As we aim for crazy goals, and as we heighten our actions to be just as crazy, we begin to enjoy life far more and accomplish more than what we originally expected...even if we never quite reach the impossible. We grow content with our own capacities. And our capacity is our responsibility. Quintuple your goals sometimes...it's good for you.

Monday, March 13, 2017

A Family Gospel


We had a baptism this week! Here's a picture below. It's been inspiring to see him struggle through a number of extraordinarily hard challenges. 

We've also begun to progress with a wonderful family who work in a restaurant. To have a family all progress at the same time is extraordinarily rare and makes us all very happy. It is a family gospel. Perhaps some wonder why family is so central to the plan of God if they live in environments where their family are not their closest friends and aids. I believe it is to demonstrate the pattern to us. To know that in the following life, when all of us live as one family with our Father in Heaven, we will recognize the importance of siblings and filial respect. All of the close friendships we make here are destined to transform into brotherhoods and sisterhoods in the next life. All the love and charity developed for our fellowman will not be lost nor disappear in the new reality of the Kingdoms of Glory, but rather be manifest all the more powerfully. Mankind is destined to carry on together, as a family, into eternity. 

May we find one another there in the great family reunion.


Monday, March 6, 2017

Flecks of Gold

This week began the new transfer period, and this week we saw people with a good number of problems. One young man that we're visiting attempted suicide, and we spoke to him the day after. Those are the times when you hold on to the rope of the doctrine we teach and actually have to have the faith that our message can help. I felt the brutal reality that I'm not good at knowing what to say to people in hard situations. I think I have a talent for making people generally feel happier, but not in addressing problems such as this...any comfort always seems to me to be contrived. We gave him a blessing and visited him a couple other times in the week.

On a happier note, I've got another sad story that has a happy ending. We're visiting a young man who has lived with his drunk uncles nearly all his life. They've hit him at times, and the last time one did so, in January, he snapped and fought back, then escaped from the house for a week. He found a contact card he received a year ago and went to church that Sunday, which happened to be Stake Conference. He felt remarkably at peace while he was there, even though all his problems came rushing back when he left. He started attending another ward. The Elders there realized he wasn't from their area and passed him to us about a month ago. We became his friends, and he started accompanying us on visits, fasting, keeping the commandments, cutting friendships, telling us his story, and thinking on how to save money for a mission.

I suppose we're here to help people. I know if you're reading missionary blogs you're used to hearing stories like this. The truth is, these things don't happen very often. We missionaries get these gems in our experiences and it's what we share with you. What we don't share is the other 99 out of 100 days. We get magnificent opportunities, but that doesn't mean it's easy.  I heard other missionaries say this to me before my mission, and I would chuckle a little.

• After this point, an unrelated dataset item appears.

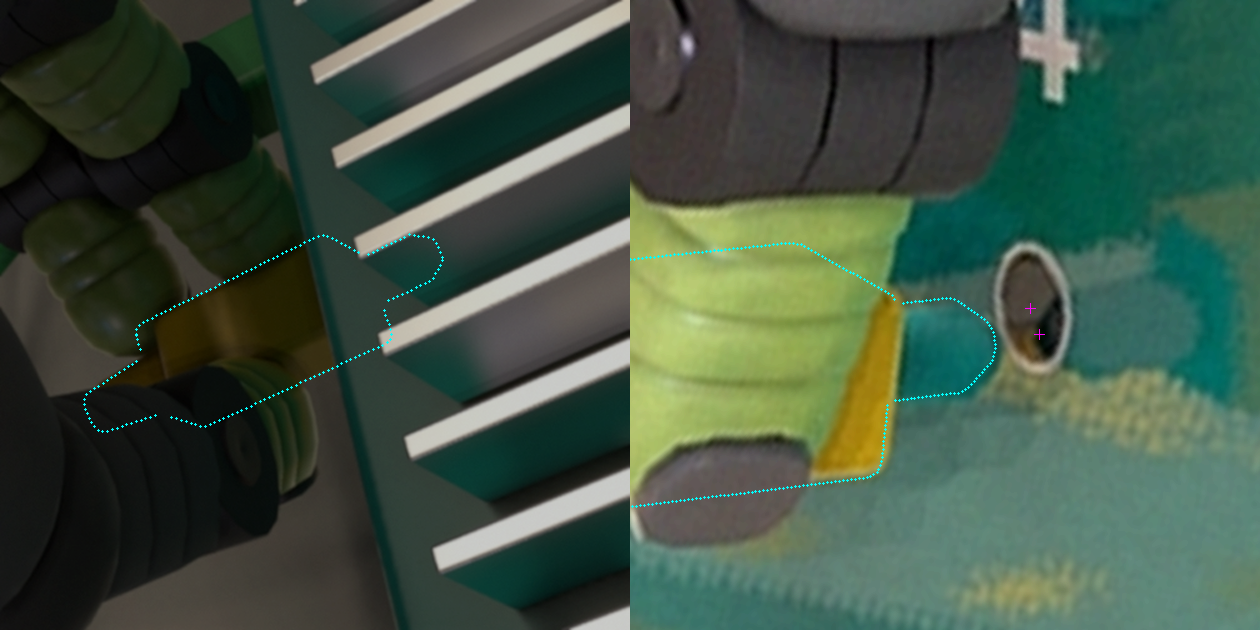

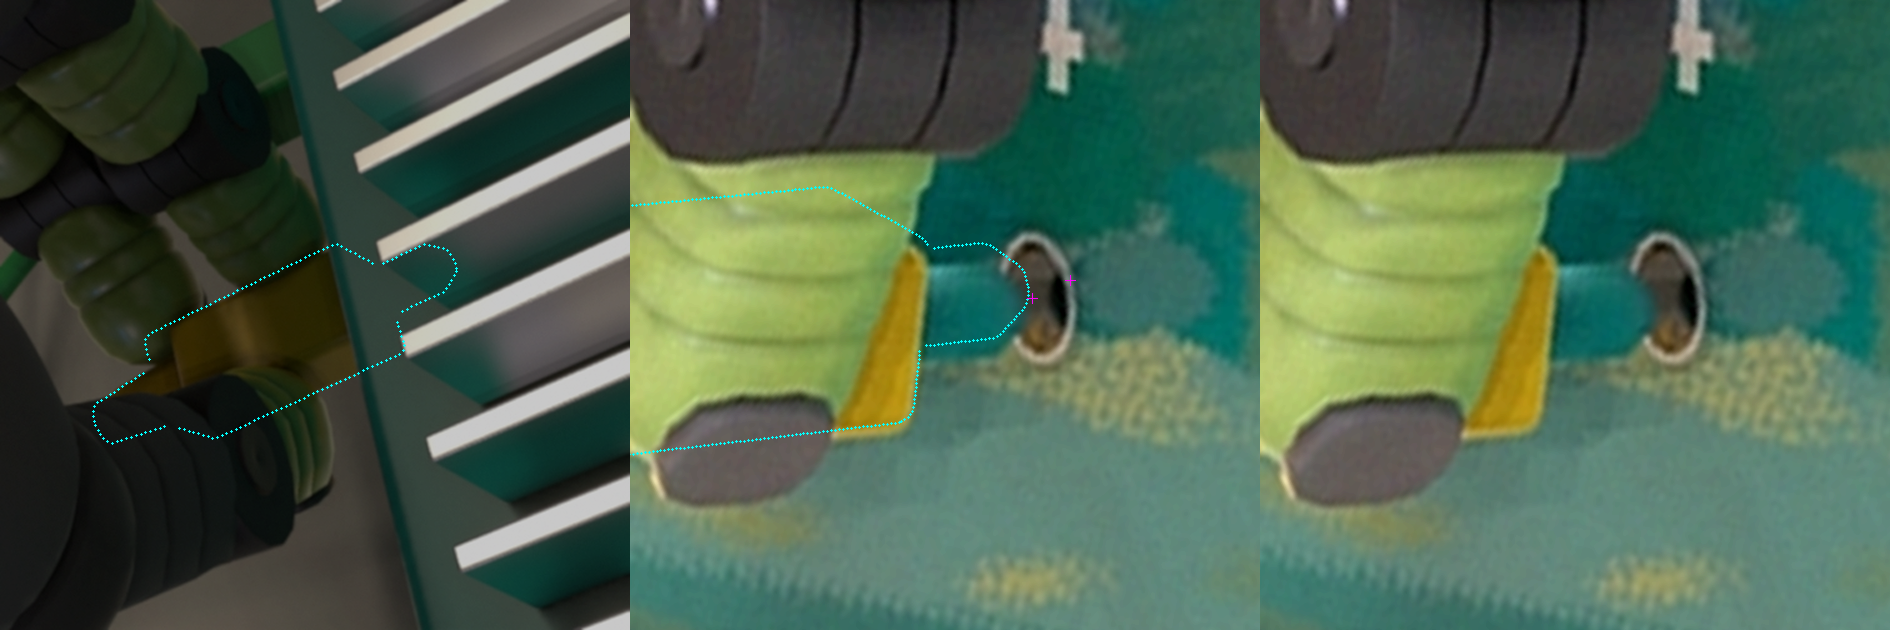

Not easy? I came on the mission wanting challenges and pain and tears...those are the heroics you hear about that you don't get that much back home. That's exactly what we came out here to do...suffer courageously to save others in celestial glory. I think I've learned that the difficulties come from doing the most ordinary activities over and over again in the faith that it'll do something at some point. Sometimes it doesn't work, and the people who need the gospel most don't accept it. Sometimes the most spiritual lessons don't end up going anywhere that you can see. And sometimes things do happen. So, in the end, we keep it up and fight the good fight, and wait for those flecks of gold that inevitably come, and then testify that the work comes undoubtedly and fully from God. In the end the flecks add up to something priceless.